08 Jan Want Your M&A to Fail? Here’s How.
As we begin a New Year, with business strategies in place, I thought it would be helpful to begin a multi-part discussion on M&A, or that which has often been described as one of the most unnatural acts in business. This missive will touch on how and why M&A can go awry.
And awry they do go, with something like 50 percent to 80 percent of all M&A failing to live up to the intended goal. The reason cited most often for why M&A stumble is the failure of planning for — and the failure to and correctly implement — the post-merger assimilation of cultures, people, values, attitudes and styles.
It’s an intriguing twist of management fate that one of the most critical elements of a company’s long-term growth strategy is governed upside down. Most of management’s attention is focused on the up front number crunching, due diligence phase of the project, which evidence suggests is one of the least likely areas where M&A run afoul. The back-end — the post-acquisition assimilation phase of M&A, where research suggests 65 percent of the failure occurs and where management’s experience and firm hand is needed — is what gets the short shrift.
Let’s be fair and not put all the blame for these troublesome failure rates on post-acquisition blunders. There are other textbook culprits eager to contribute to this dilemma, and sadly we’ve seen them all, and far too often.
In no particular order, here are some of the most common pitfalls:
- Flawed corporate strategy by one or both companies, buying or selling for the wrong reason, and doing so out of desperation or fear.
- Executive hubris; thinking the buyer’s or seller’s key executive is bigger, more important and more powerful than the act.
- False, rosy-eyed, wishful expectations of a savings bonanza.
- Too little focus and effort on building a relationship with the seller and understanding/empathizing with their position and why they’re selling. Remember, it’s all about them, not you.

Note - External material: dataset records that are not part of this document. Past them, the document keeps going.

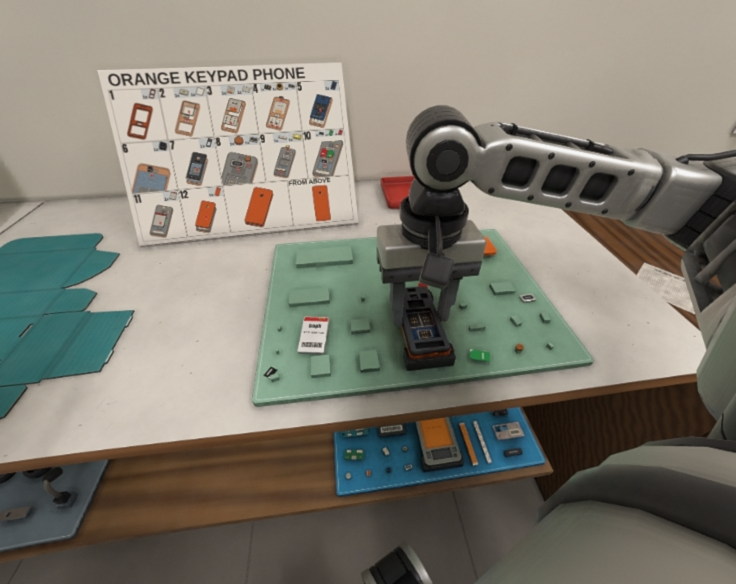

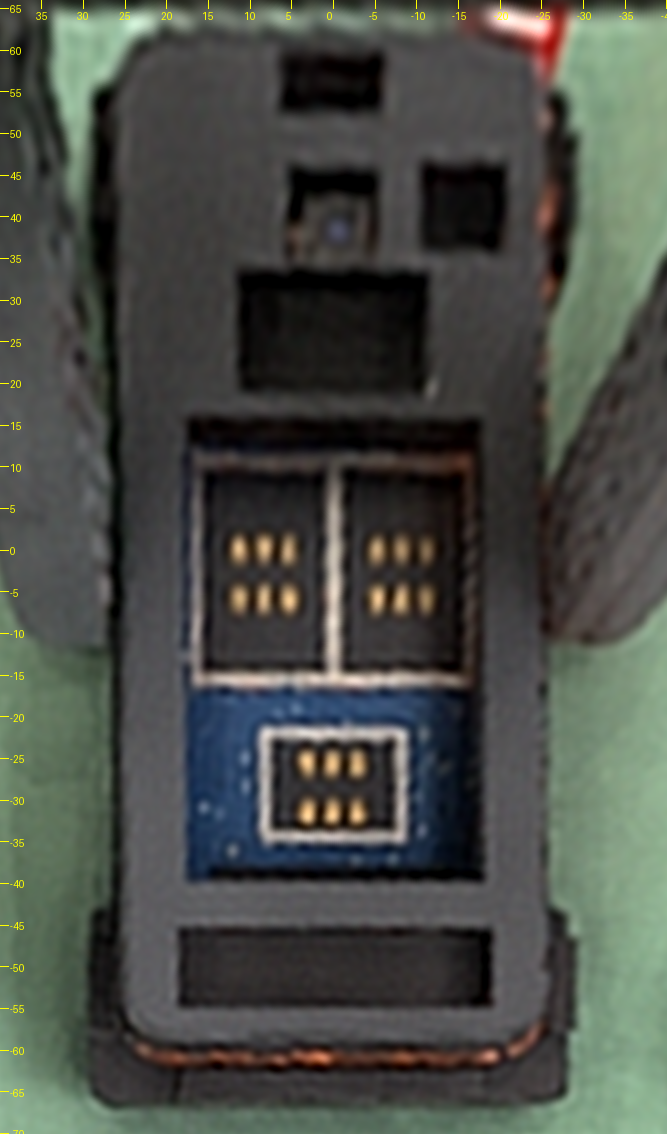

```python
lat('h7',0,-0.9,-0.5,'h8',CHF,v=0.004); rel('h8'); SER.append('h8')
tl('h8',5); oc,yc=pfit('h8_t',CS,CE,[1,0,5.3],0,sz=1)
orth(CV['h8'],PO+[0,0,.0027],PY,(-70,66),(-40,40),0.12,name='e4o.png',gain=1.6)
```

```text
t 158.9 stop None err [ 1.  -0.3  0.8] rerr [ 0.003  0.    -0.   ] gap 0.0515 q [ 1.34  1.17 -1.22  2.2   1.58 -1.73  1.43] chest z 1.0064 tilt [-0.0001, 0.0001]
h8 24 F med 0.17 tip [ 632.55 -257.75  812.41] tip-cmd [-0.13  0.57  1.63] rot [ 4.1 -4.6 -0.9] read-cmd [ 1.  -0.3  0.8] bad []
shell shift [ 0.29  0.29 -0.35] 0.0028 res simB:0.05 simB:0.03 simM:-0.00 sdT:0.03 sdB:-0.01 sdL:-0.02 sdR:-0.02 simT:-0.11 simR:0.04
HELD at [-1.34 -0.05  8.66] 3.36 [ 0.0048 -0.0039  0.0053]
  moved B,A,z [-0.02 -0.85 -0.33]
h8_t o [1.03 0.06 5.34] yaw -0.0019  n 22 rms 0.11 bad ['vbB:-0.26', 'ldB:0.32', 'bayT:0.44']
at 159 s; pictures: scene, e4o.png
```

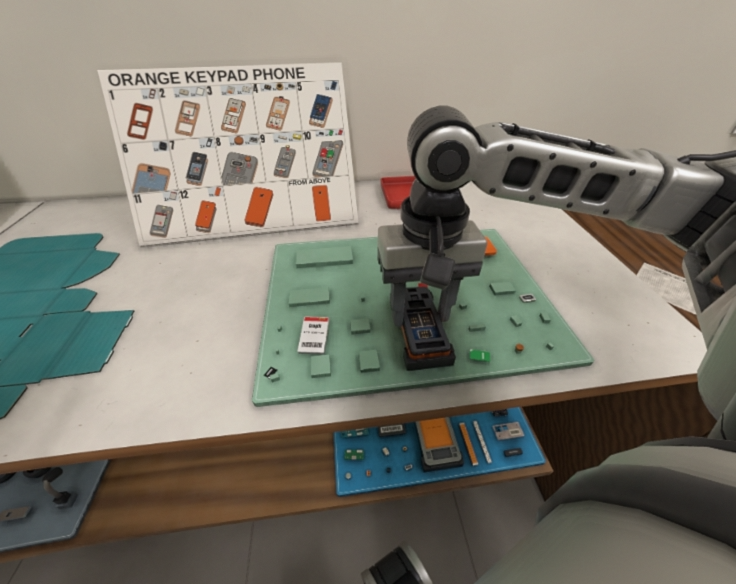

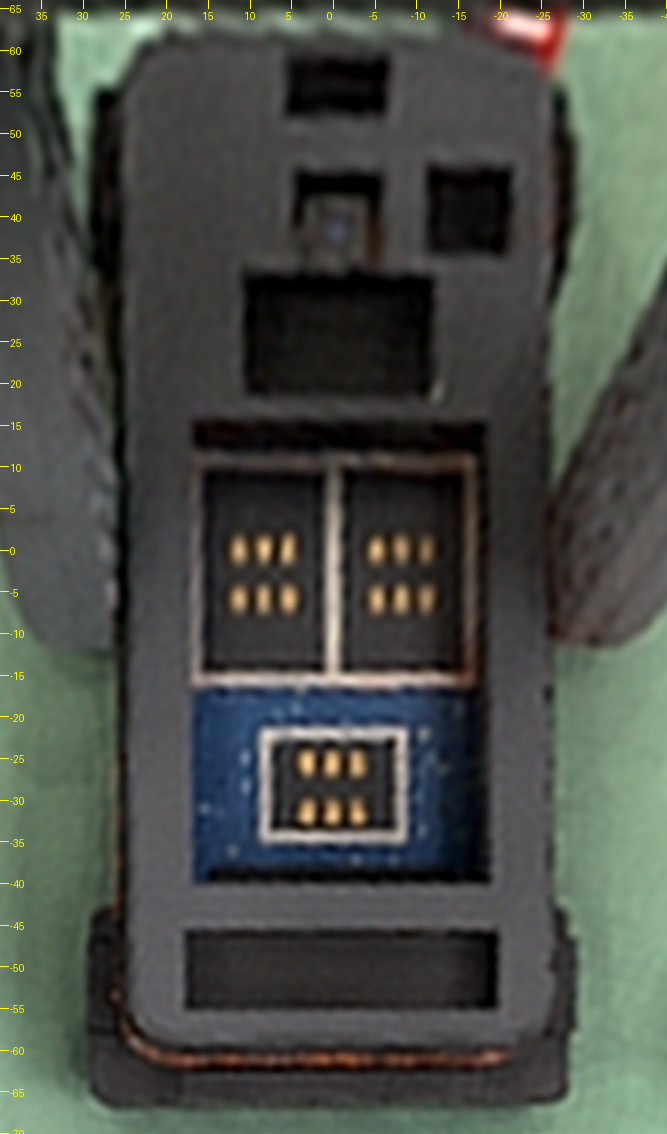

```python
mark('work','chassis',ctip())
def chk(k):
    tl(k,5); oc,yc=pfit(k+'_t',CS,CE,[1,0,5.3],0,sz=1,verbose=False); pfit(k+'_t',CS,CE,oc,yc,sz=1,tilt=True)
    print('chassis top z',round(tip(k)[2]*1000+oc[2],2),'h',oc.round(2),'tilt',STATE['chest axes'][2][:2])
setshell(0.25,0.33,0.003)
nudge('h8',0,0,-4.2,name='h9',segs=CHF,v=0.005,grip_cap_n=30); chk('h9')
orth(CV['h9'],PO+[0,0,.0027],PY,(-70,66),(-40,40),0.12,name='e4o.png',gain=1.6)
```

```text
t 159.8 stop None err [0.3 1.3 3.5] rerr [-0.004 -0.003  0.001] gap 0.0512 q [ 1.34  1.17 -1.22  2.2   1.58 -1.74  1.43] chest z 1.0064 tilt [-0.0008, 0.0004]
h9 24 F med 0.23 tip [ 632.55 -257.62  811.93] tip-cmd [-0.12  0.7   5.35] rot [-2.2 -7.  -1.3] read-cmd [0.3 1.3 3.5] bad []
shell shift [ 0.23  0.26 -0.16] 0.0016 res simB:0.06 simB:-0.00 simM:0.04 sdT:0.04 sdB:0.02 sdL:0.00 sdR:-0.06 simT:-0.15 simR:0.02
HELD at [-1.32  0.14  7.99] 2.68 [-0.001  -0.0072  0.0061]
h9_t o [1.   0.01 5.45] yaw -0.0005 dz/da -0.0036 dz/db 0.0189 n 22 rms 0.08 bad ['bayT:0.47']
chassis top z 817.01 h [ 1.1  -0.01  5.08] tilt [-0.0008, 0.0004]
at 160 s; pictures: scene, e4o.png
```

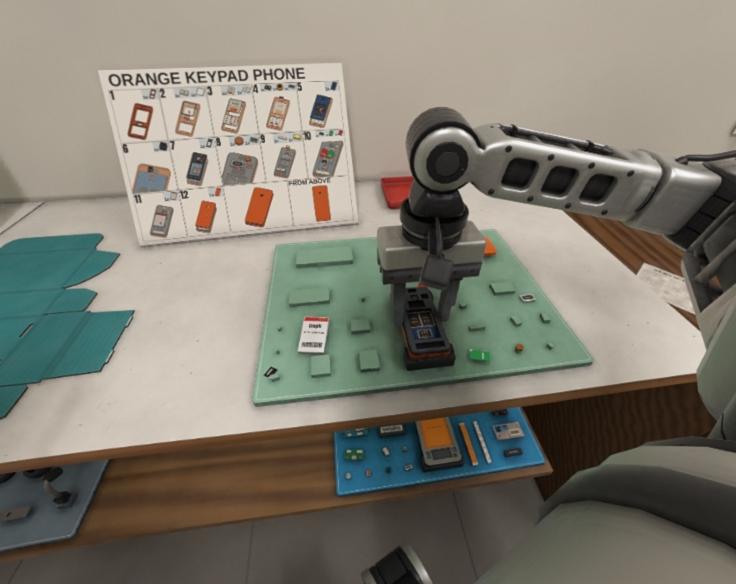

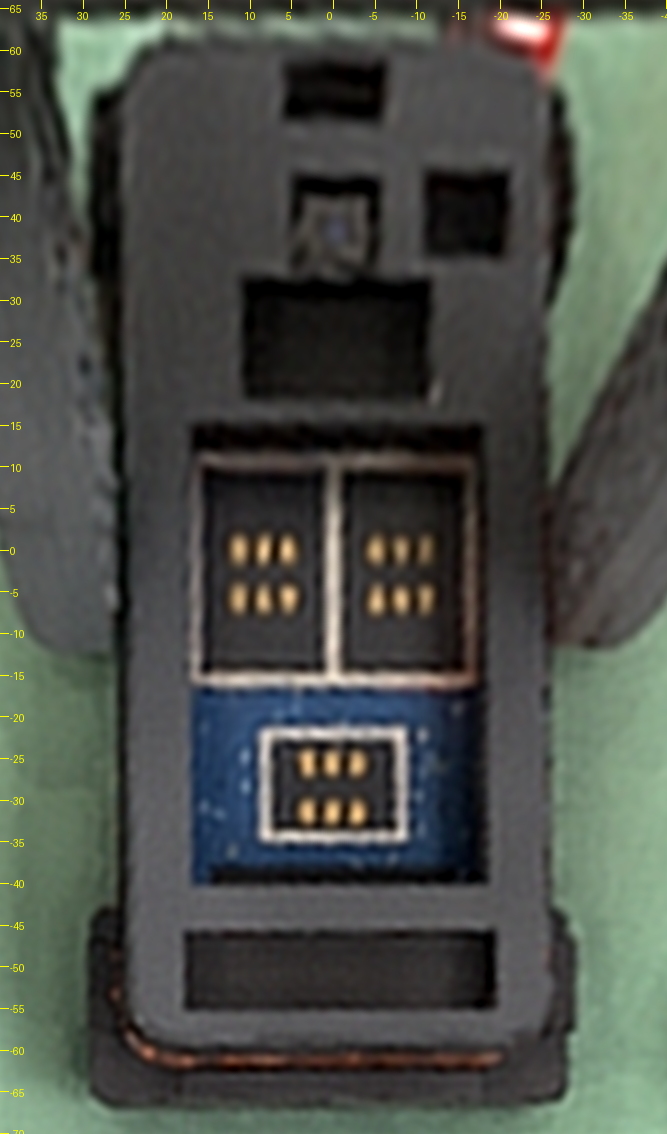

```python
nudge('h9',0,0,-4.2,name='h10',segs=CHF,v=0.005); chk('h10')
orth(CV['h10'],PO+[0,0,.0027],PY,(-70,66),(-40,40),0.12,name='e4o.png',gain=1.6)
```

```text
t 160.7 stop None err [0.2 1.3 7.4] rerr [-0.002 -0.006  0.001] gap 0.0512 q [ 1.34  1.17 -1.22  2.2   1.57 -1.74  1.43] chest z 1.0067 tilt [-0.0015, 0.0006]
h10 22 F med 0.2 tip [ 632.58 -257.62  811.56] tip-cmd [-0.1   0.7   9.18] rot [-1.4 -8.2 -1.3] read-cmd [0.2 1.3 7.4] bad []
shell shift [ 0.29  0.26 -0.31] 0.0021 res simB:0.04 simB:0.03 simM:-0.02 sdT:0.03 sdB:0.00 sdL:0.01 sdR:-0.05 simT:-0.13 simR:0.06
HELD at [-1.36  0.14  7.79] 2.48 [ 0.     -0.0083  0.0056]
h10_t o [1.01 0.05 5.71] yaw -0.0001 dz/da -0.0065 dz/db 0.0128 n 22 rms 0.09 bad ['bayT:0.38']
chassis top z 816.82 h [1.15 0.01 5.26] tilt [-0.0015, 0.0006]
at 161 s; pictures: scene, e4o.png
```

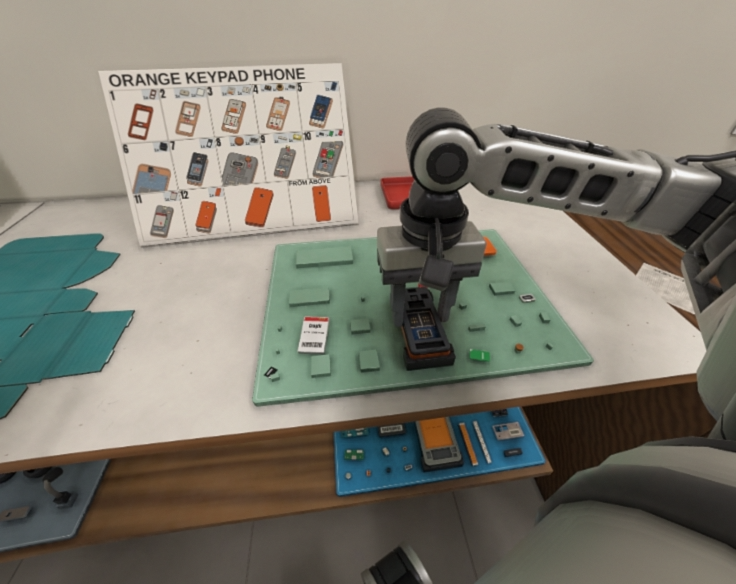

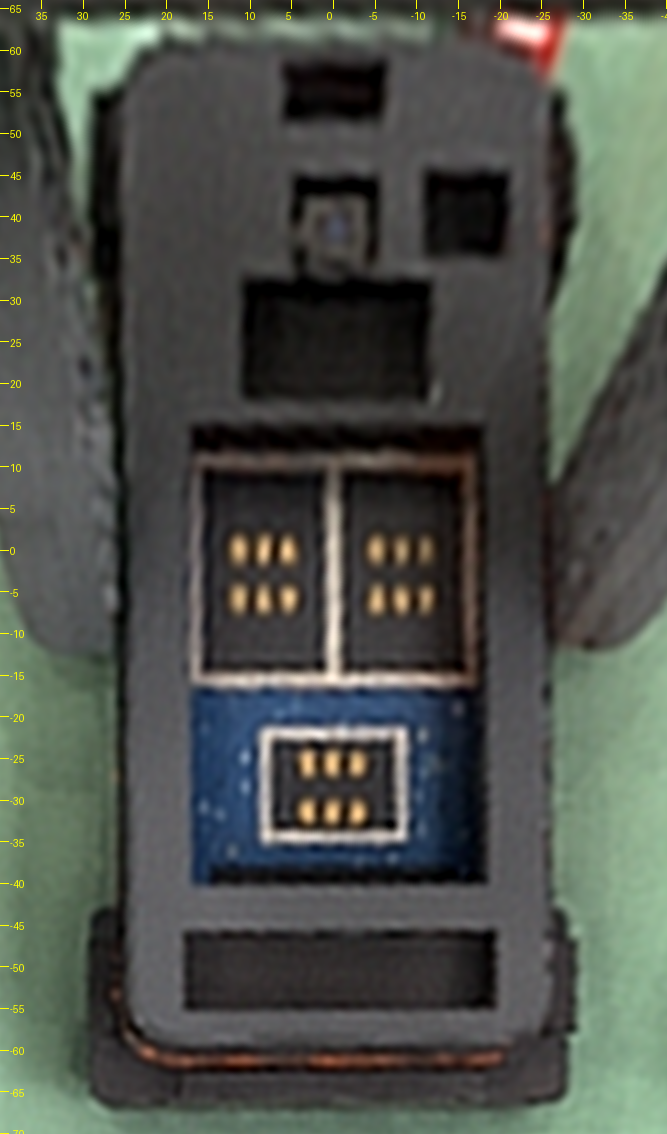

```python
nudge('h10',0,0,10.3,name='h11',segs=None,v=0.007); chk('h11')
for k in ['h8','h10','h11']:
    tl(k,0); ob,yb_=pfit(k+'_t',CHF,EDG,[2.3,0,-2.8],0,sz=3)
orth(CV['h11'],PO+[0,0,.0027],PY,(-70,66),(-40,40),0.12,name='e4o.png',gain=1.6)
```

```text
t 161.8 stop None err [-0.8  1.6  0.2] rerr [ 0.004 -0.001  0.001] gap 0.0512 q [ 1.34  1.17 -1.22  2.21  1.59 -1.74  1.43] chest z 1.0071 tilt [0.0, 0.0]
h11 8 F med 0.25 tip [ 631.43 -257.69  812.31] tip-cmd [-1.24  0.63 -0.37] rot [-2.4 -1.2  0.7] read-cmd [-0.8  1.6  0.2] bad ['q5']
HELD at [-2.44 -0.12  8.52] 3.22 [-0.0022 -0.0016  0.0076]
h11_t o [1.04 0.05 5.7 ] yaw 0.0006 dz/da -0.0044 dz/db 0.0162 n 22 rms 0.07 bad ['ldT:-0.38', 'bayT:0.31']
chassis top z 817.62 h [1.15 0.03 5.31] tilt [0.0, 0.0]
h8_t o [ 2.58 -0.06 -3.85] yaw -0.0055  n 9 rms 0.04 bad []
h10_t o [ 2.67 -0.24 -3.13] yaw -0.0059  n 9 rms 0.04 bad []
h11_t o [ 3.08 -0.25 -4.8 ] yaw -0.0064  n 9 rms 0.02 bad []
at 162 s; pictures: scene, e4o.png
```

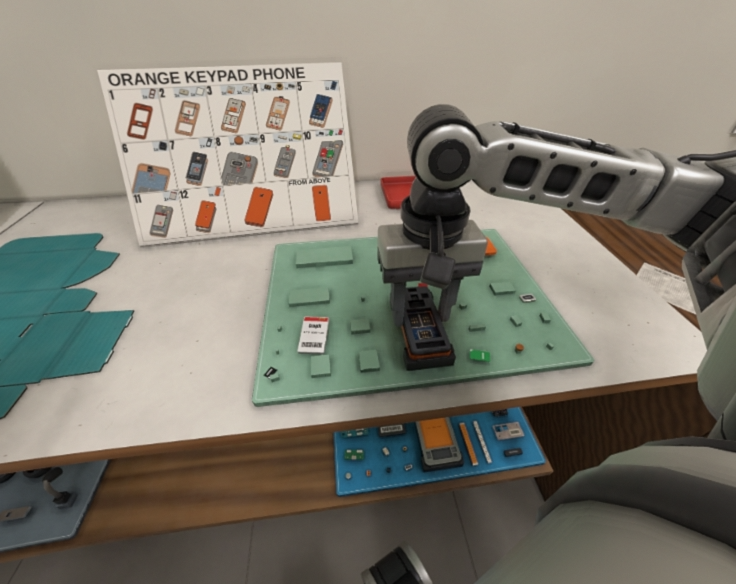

- Flying solo; trying to manage a long, complex, time-demanding process that novices never believe is long, complex or time-demanding.
- Relying too heavily on your lawyer, who in his role as counselor will often surface demons that are not really there in an effort to manage every risk.
- Not vetting a deal carefully for strategic, cultural and financial fit — in that order, and only in that order.
- Getting cold feet, which is a natural reaction, and completely understandable. It’s all the more reason you have to undertake an M&A for the right reasons and stick to a proven process.
- Surprises in the last three to five days before closing, when emotions are most fragile and when a steady hand on the tiller is required to cross the finish line. This is the time to find middle ground. It’s not the time for a “my way or the highway” message.
- Getting deal fever as the buyer — again, when emotions are high — or getting the deal done at any cost, will be deadly in the end.
- Talking yourself into believing you can build it for what you would pay to buy it. This is simply not true.
The consequence of failure for small-to-midsize IT services firms — without the financial reserves of their larger brethren, who can withstand an M&A miss or two and emerge humbled and bleeding but not broken — can be devastating. The question for these executives should not be whether to embark on an M&A strategy, but how to do it right.